Adobe Flash Shutdown leads to a blockage in the Chinese railway for over 16 hours, and apparently, the easy fix was to use a pirated version of Flash. According to an Apple Daily report, the problem started at the Chinese Shenyang Railway in Dalian, Liaoning, shortly after 8:00 a.m. On Tuesday, January 12th, railway workers could not access railway timetables, which they usually do via Flash-based interface. Over the next 30 minutes, reports of such failures spread throughout the network, with up to 30 stations affected. This information comes from a statement from CR Shenyang reported by a Chinese blog.

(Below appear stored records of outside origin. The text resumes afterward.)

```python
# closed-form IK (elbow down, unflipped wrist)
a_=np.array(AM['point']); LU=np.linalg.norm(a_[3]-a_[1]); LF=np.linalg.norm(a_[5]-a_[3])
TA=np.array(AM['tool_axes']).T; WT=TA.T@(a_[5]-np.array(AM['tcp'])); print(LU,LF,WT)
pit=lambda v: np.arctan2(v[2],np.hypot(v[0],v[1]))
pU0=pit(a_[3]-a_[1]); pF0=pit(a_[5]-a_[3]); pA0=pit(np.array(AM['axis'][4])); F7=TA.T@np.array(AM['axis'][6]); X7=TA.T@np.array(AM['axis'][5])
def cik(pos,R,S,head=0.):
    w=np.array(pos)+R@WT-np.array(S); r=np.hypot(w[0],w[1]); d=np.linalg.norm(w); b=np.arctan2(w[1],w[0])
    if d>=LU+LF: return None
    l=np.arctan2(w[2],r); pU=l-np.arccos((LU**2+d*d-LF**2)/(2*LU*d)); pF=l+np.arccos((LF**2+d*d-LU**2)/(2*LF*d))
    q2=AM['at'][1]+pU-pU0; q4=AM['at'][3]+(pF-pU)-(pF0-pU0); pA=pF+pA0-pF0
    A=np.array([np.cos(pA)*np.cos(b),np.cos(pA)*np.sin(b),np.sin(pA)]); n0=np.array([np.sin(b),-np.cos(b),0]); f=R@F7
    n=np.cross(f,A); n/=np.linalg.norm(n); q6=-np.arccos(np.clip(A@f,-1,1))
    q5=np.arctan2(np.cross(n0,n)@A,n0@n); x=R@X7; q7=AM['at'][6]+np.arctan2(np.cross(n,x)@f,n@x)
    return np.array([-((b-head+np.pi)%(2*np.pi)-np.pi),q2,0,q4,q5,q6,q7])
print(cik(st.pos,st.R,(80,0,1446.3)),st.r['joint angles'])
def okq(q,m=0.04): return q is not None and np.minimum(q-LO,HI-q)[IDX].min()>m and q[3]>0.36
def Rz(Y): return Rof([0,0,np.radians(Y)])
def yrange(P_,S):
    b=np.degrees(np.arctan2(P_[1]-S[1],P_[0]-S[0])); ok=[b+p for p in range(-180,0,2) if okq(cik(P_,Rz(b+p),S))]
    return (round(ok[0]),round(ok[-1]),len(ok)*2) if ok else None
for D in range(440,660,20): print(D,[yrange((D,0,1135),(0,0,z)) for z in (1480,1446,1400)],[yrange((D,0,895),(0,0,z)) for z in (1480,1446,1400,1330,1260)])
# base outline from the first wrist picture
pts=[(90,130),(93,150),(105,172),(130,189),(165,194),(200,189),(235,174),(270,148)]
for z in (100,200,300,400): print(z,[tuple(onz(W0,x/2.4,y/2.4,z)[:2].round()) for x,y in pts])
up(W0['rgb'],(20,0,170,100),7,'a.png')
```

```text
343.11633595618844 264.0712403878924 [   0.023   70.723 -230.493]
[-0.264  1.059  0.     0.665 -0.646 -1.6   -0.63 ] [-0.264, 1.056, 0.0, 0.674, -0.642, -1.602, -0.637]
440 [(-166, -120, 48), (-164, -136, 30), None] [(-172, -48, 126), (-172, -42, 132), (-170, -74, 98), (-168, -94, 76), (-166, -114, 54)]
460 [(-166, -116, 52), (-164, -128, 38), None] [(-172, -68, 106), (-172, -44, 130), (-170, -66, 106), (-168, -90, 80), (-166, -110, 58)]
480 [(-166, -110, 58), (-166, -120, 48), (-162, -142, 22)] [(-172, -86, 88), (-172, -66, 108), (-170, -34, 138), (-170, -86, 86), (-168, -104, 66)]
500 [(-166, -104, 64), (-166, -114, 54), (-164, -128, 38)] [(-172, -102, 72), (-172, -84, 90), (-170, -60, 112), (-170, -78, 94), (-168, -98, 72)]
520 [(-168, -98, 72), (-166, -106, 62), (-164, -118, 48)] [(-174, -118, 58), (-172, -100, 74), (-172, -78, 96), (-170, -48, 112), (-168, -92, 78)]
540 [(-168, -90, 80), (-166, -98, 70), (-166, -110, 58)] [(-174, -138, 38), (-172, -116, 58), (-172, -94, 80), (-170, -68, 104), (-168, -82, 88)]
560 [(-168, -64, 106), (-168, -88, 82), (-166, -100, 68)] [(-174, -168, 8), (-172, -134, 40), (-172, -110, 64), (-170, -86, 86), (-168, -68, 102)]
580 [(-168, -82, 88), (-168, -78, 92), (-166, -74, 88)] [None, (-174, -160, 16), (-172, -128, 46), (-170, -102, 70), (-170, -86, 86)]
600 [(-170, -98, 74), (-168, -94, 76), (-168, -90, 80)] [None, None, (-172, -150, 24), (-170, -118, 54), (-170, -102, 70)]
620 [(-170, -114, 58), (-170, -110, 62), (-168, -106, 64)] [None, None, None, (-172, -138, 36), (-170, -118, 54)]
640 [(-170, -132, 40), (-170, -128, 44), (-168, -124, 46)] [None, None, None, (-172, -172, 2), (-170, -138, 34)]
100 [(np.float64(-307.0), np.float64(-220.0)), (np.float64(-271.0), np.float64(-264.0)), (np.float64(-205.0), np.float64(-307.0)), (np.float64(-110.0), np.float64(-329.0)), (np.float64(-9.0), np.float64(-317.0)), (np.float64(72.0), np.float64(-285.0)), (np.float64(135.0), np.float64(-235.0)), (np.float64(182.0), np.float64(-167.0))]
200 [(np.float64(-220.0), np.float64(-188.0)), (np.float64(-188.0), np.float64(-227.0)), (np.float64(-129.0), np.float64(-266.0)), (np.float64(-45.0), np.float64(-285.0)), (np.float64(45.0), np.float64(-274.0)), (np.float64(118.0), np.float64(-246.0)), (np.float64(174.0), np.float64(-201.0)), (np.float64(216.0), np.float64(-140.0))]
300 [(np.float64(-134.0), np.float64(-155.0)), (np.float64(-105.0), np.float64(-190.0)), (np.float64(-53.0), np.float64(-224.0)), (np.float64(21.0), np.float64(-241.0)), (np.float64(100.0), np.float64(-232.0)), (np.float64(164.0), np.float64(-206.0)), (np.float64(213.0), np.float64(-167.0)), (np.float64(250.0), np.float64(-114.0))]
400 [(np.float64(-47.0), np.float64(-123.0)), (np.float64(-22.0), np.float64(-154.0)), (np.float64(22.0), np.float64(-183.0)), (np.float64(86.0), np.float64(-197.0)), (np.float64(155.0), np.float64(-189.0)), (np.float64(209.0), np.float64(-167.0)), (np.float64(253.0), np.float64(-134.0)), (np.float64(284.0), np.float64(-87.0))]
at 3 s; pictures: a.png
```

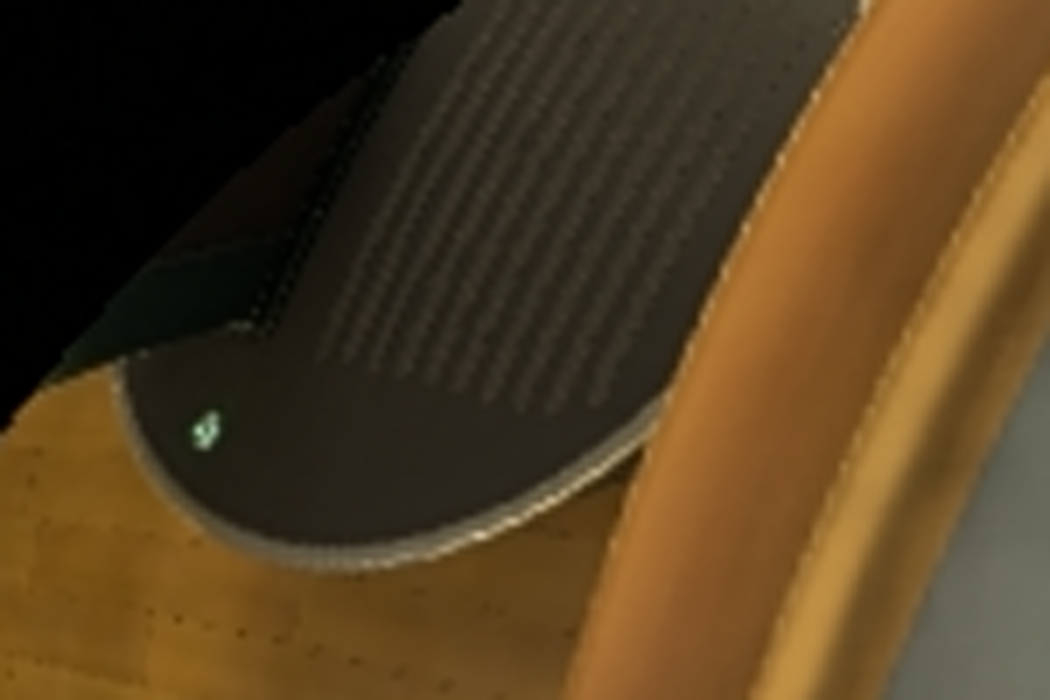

It was only after technicians went online to explore a possible way to fix this so-called “bug”, that they discovered about the global shutdown of Flash, news that had not reached the isolated Chinese Internet. A translation of Github’s timeline offers software backups, a temporarily restored service around noon, although interruptions return around 2:00 p.m., and after that in the evening. Then Shenyang’s CR response team began exploring a return to older software systems, whose options consisted of an unspecified Microsoft setup or an archived, pirated version of Flash without the deactivation code. The technicians stopped at the last one, and around 1:00 a.m. on the 13th CR Shenyang successfully switched on one of its stations online. By 2:30 a.m., all but one of the routes were in operation, and the railway nightmare was over.